Dans ce contexte, si les premières opérations qui ont pu, y compris la première, être validées en conformité avec le protocole adopté par les sociétés ne revêtaient pas nécessairement l’apparence suffisante d’une anomalie de nature à attirer l’attention de la banque au regard du principe de non-immixtion dans les affaires de son client, il n’en reste pas moins qu’à partir du moment où la banque avait été avisée d’une fraude en cours, elle devait faire preuve d’une vigilance toute particulière, supposant à tout le moins de s’assurer auprès du dirigeant des sociétés en cause de la réalité des opérations correspondantes. Pour autant, il appartenait également aux sociétés concernées de veiller, compte tenu des instructions données par leur dirigeant et eu égard au processus de validation interne, à la régularité des opérations passées.
Dès lors, la responsabilité étant partagée entre la banque et chacune des sociétés, la cour, infirmant la décision entreprise, mettra en compte':
— au profit de la société Alsace Intervention, la somme de 14'486,89 euros, correspondant à la moitié du montant des opérations passées entre le 23'mai et le 2'juin 2022, l’une des deux opérations réalisées ayant donné lieu à un retour de fonds, à hauteur de 28'730,22 euros sur les 28'750 euros virés, de la part de l’établissement destinataire,
— au profit de la société Alsace Rénovation, la somme de 50'491 euros, correspondant à la moitié du montant des opérations passées entre le 23'mai et le 2'juin 2022.
Ces sommes porteront intérêts au taux légal à compter du présent arrêt.
Sur les dépens et les frais irrépétibles :
Chaque partie succombant partiellement, sera tenue pour moitié des dépens de l’appel, par application de l’article 696 du code de procédure civile, ainsi que de la première instance, en infirmation du jugement déféré sur cette question.

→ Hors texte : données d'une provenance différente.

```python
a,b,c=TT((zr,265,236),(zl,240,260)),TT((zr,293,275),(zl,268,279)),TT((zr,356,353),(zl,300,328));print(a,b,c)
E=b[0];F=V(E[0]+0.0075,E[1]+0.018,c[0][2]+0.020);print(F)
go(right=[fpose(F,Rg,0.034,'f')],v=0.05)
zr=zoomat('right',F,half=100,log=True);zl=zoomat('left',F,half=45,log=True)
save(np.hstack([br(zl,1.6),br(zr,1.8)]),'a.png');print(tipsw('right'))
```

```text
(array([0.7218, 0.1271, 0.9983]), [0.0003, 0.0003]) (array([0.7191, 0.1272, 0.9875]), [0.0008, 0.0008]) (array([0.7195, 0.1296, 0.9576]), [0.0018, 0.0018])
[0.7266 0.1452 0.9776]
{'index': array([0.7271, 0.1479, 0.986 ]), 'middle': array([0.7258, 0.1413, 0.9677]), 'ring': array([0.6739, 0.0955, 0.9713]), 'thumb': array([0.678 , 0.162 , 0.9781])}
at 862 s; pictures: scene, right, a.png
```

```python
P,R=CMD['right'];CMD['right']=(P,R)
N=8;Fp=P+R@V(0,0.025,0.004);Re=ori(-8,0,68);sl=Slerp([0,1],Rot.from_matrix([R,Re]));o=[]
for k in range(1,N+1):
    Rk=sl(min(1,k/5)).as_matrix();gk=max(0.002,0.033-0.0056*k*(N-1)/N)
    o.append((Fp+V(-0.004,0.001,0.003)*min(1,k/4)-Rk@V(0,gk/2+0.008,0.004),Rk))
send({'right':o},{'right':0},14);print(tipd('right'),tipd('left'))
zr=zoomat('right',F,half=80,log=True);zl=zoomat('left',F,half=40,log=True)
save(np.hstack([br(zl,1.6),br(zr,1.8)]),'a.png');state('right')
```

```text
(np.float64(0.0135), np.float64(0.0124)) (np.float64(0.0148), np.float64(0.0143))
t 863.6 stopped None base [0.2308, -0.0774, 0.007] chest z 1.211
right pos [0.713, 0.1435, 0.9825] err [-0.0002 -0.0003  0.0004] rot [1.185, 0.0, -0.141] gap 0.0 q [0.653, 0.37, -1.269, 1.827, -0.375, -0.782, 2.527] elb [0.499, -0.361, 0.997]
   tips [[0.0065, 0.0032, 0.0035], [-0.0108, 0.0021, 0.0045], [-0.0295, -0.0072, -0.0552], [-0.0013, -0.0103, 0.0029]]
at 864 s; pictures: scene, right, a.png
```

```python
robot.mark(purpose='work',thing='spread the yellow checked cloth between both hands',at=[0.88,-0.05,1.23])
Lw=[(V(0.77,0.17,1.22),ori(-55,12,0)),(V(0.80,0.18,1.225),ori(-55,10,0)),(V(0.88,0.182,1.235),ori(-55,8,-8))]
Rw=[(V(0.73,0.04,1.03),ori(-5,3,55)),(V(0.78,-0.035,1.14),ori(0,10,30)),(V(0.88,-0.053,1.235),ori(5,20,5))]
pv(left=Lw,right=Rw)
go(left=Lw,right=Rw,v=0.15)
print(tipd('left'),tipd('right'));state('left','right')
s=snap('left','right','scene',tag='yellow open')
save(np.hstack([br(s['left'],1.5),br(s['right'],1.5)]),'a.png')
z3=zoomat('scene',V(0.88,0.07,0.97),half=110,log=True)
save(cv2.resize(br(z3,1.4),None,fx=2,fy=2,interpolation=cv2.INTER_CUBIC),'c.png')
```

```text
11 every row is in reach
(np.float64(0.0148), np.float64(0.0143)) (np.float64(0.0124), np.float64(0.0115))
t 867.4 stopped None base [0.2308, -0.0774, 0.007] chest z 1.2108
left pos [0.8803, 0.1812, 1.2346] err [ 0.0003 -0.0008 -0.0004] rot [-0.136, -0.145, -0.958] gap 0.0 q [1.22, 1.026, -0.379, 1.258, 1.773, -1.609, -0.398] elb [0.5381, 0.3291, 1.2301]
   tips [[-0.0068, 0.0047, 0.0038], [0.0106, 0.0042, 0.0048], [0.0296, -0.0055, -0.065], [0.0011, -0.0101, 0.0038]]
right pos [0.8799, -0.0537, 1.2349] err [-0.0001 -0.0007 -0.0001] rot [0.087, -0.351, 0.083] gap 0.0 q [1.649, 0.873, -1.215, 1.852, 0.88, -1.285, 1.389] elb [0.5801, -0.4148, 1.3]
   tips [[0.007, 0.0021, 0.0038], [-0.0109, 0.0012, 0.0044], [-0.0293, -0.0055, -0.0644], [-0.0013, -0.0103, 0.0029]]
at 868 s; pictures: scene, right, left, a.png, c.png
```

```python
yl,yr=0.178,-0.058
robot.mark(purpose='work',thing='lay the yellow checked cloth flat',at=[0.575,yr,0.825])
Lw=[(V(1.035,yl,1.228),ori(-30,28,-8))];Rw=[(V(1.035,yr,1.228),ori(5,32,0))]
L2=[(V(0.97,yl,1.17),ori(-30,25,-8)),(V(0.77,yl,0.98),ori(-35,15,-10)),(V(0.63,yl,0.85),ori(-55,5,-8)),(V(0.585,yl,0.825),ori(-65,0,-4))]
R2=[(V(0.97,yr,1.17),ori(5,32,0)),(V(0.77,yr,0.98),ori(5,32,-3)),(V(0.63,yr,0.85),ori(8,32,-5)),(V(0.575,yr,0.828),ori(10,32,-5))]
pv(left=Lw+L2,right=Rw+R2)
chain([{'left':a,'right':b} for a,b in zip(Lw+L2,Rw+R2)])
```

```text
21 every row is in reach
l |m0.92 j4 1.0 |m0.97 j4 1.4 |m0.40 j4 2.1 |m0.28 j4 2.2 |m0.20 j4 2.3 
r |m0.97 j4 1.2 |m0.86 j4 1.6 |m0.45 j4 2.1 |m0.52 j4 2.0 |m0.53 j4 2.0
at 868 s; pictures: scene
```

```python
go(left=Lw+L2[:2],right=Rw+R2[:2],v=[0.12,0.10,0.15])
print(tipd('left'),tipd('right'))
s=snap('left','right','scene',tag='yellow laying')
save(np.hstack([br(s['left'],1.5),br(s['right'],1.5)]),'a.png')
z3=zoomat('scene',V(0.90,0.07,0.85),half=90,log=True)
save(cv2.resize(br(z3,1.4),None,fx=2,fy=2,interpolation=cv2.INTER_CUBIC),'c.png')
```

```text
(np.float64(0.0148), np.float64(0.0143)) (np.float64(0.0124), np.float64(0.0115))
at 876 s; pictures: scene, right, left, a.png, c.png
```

L’équité commande de ne pas faire application de l’article 700 du code de procédure civile à l’encontre de l’une ou l’autre des parties, en infirmant les dispositions du jugement déféré de ce chef.
P A R C E S M O T I F S
La Cour,
Infirme le jugement rendu le 22'octobre 2024 par la chambre commerciale du tribunal judiciaire de Saverne,
Statuant à nouveau,
Condamne la Caisse de Crédit Mutuel du Vignoble à payer':
— à la SAS Alsace Intervention, la somme de 14'486,89 euros,
— à la SAS Alsace Rénovation, la somme de 50'491 euros,
Dit que ces sommes porteront intérêts au taux légal à compter du présent arrêt,
Condamne la Caisse de Crédit Mutuel du Vignoble, d’une part, la SAS Alsace Intervention et la SAS Alsace Rénovation, d’autre part, à supporter, chacune pour leur part, la moitié des dépens de l’appel, ainsi que de la première instance,
Dit n’y avoir lieu à application de l’article 700 du code de procédure civile au bénéfice tant de la Caisse de Crédit Mutuel du Vignoble que de la SAS Alsace Intervention et de la SAS Alsace Rénovation.